Apabila yang pertama adalah tentang kemampuan melihat kedalam diri, maka yang kedua ini adalah kemampuan memahami dan merumuskan realitas. Ya. Yang kedua adalah ide. Teringat kembali strategi perang yang dipakai Rosullullah SAW bersama para sahabat di perang khandaq. Ya. khandaq. Bukankah itu adalah strategi bangsa persia. Seorang sahabat dari persia Salman Al Farisi yang mengusulkannya.  Lihatlah, jika Rosulullah SAW memiliki sikap mental penolakan atau dalam bahasa uztad Ahmad Dzakirin, Rejective mentality, betapa tak mungkinnya usulan itu diterima. Ya. Agar generator ide terus berjalan kita harus punya budaya ilmiah dalam memproduksi ide. Objektif. Tak menganggap semua yang ada dikepala kita adalah benar dan yang ada di fikiran orang lain adalah salah. Tapi budaya ilmiah ini pun punya kaidah dalam memproduksi idenya. Anis Matta menyebutnya kemampuan berfikir hierarkis. Disebut hierarkis karena munculnya sebuah ide mesti diawali dari penyerapan indrawi dari kondisi realitas yang ada. Kondisi realitas ini terdiri dari kondisi faktual objektif, pemetaan masalah, alternatif solusi, dan lain sebagainya. Sehingga urutannya menjadi seperti ini : Daya serap, yaitu kemampuan menyerap seluruh hal yang berkaitan dengan kondisi realitas, kemudian dilanjutkan dengan daya analisis, yaitu kemampuan mengurai persoalannya. Setelah persoalan terurai, kemampuan selanjutnya adalah membangun atau mengkonstruksi bagian-bagian yang terpisah tadi menjadi satu, atau disebut daya konstrusi. Dan yang terakhir adalah daya cipta, kemampuan memproduksi ide-ide baru yang genuine.  Sehingga yang harus dimiliki seorang ikhwah atau kader dakwah untuk menghasilkan ide-ide out of the box yang segar adalah : daya serap, daya analisis, daya konstruksi, dan daya cipta.
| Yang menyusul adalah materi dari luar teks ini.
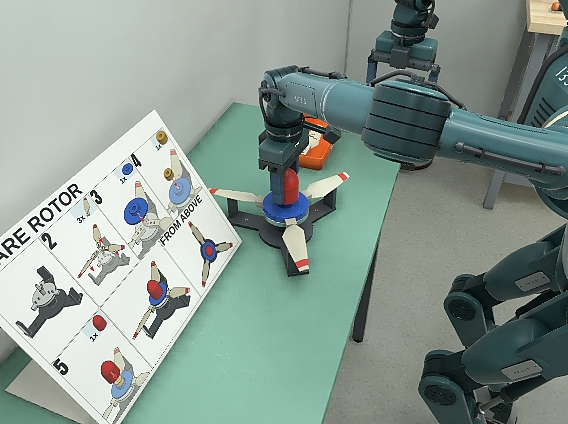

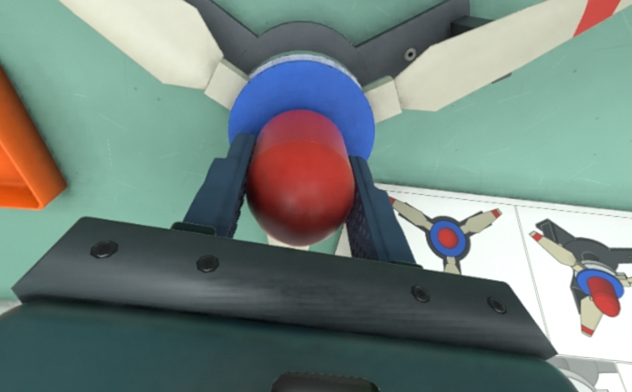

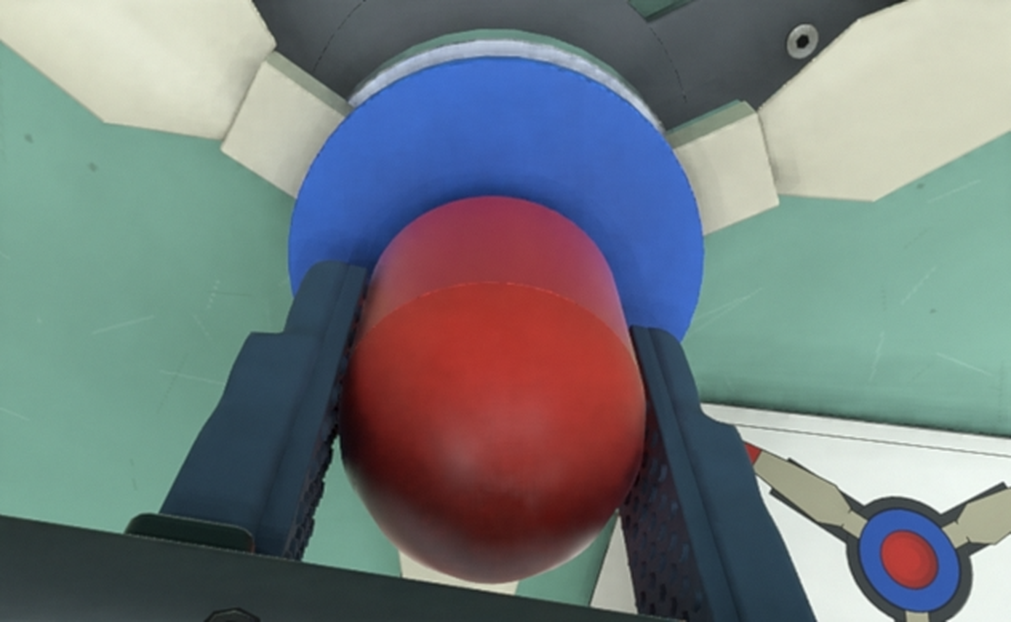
Out of the box bagi kita dan bagi lawan kita. Seperti halnya kaum kafir Quraisy yang menganggap ide strategi pertahanan dengan parit adalah hal baru yang tak pernah dilakukan bangsa arab sebelumnya.
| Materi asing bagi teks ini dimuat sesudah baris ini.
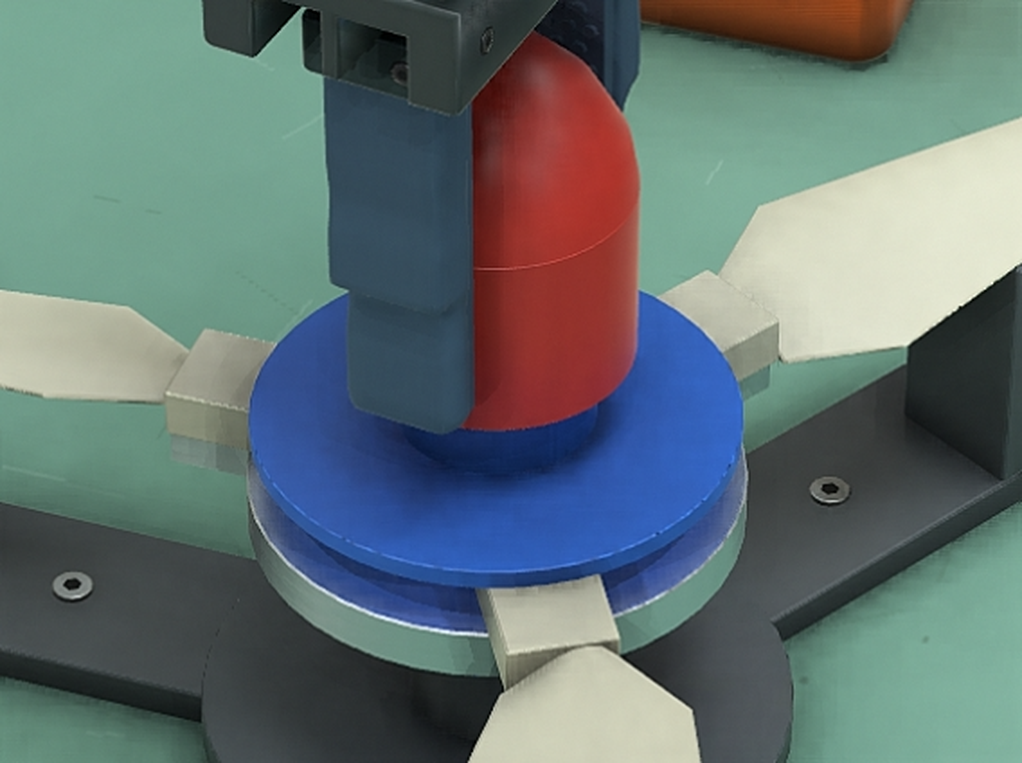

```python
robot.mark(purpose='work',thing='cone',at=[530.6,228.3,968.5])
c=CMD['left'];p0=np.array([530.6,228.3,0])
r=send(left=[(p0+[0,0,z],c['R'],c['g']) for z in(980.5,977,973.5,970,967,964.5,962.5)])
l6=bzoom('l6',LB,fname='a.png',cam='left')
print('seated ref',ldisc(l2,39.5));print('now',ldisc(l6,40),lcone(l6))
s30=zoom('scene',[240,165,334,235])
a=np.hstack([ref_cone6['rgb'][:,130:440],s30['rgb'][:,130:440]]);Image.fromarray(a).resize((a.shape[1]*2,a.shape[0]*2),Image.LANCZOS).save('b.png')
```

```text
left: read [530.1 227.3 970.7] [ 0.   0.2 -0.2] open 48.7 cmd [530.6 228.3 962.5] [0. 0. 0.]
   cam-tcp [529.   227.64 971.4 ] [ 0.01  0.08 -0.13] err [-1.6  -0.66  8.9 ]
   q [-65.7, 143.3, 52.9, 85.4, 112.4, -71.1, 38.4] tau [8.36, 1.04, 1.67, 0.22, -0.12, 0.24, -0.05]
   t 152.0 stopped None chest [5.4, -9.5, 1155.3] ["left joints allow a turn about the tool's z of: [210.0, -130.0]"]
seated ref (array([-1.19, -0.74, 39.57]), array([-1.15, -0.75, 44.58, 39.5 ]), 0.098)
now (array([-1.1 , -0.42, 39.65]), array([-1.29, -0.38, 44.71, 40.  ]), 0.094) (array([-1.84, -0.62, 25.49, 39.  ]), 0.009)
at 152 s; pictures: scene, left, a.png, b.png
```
Ikhwahfillah sekalian, dalam mencium aroma kemenangan jauh sebelum pertempuran setidaknya dua hal inilah yang dapat kita lihat dari kader-kader dakwah yang mengemban kemenangan islam ini. Sebagai cerminan awal apakah kemenangan dakwah ini sudah dapat terendus jauh sebelum pertempuran. Konsep diri dan ide segar sebagai syarat antitesa gagap zaman, karena tak mungkin kita menyelesaikan persoalan dahulu dengan solusi yang sama hari ini. Terakhir, agaknya semua ikhtiar ini akan berakhir sia-sia jika kita tak mampu mengontrol inti setiap laku manusia, yaitu, hati. Hati, dalam tafsir arab disebut Qalb, yang juga sama artinya dengan sifatnya. Berbolak balik. Hanya satu cara sesungguhnya, intensitas gerak hati menuju penguasa jagat, inilah yang menjadikan jiwa ini teduh dalam kobaran api jihad, lapang dalam keterdesakan, gembira dalam keperihan. Sehingga penting bagi kita untuk senantiasa bertaubat dalam dua hal: dosa dan ke tak sempurnaan ikhtiar. Hingga akhirnya kita turun kegelanggang walau sendirian, menuju medan pertempuran dan menang!!! Allahuakbar!!!Allahuakbar!!!Allahuakbar!!!
Yaa Allah.... Ampunilah aku tentang apa yang tidak mereka ketahui pada diriku,
Yaa Allah.... Jadikanlah aku lebih baik dari apa yang mereka duga tentang diriku.